Воспоминания об антисемитизме, омрачавшем его детские годы, и тон этого человека сразу вернули Элиаса к реальности, к той ненависти, которая, как он знал, все еще скрывалась под внешней цивилизованностью города. Родители изо всех сил старались оградить и его, и Исаака, но по пути из школы он частенько ощущал на себе злобные взгляды, а иногда и жгучую боль от метко брошенного камня.
Но сейчас Элиас и не подумал отрекаться от своей национальности. Завтра он уедет из Салоников и будет надеяться, что никогда больше не столкнется с такой откровенной неприязнью.
– Да, еврей, – с вызовом ответил он.
– Так ты, поди, знаешь уже?
Элиас понял, что ошибся, когда услышал в голосе незнакомого человека враждебность.

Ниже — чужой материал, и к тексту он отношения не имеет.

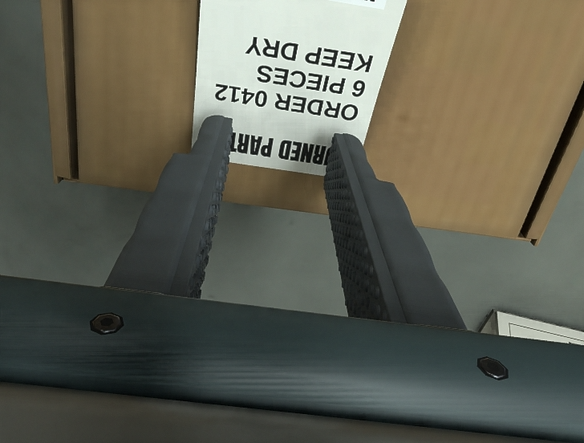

А теперь этот голос еще смягчился.
– Что знаю?
Жандарм почесал в затылке. Вид у него был уже не столь уверенный.
– Выходит, не знаешь.
Элиас пожал плечами, недоуменно, но не без любопытства.
– Ну, ты все равно узнаешь, так что лучше уж я тебе скажу. – Он наклонился к Элиасу с заговорщическим видом. – Не пойму, как ты только выжил. Тысячам других это не удалось.
– О чем вы?
Элиас почувствовал, как внутри поднимается волна ужаса. Сначала похолодело в животе, а потом лед затопил грудь, сдавив ее так, что дыхание перехватило.
Незнакомец глядел на него встревоженно, уже понимая, что должен договорить до конца, как бы это ни было ужасно.
– Даже не верится, что ты не знаешь, – начал он. – Тут один малый вчера заходил… да и в газетах даже было сегодня.
Элиас сидел неподвижно, не сводя глаз с незнакомца, а тот отхлебнул пива и продолжал:
– Их газом отравили. Согнали в поезда, а когда привезли на место, всех отравили газом.
Это не умещалось у Элиаса в голове. Слова звучали какой-то бессмыслицей. Ему хотелось услышать, что он неправильно понял или что они означают что-то другое.
– О чем вы? О чем вы говорите?
– Так он сказал. Тот малый, которому удалось сбежать. Говорит, всех газом отравили, а потом сожгли. В Польше.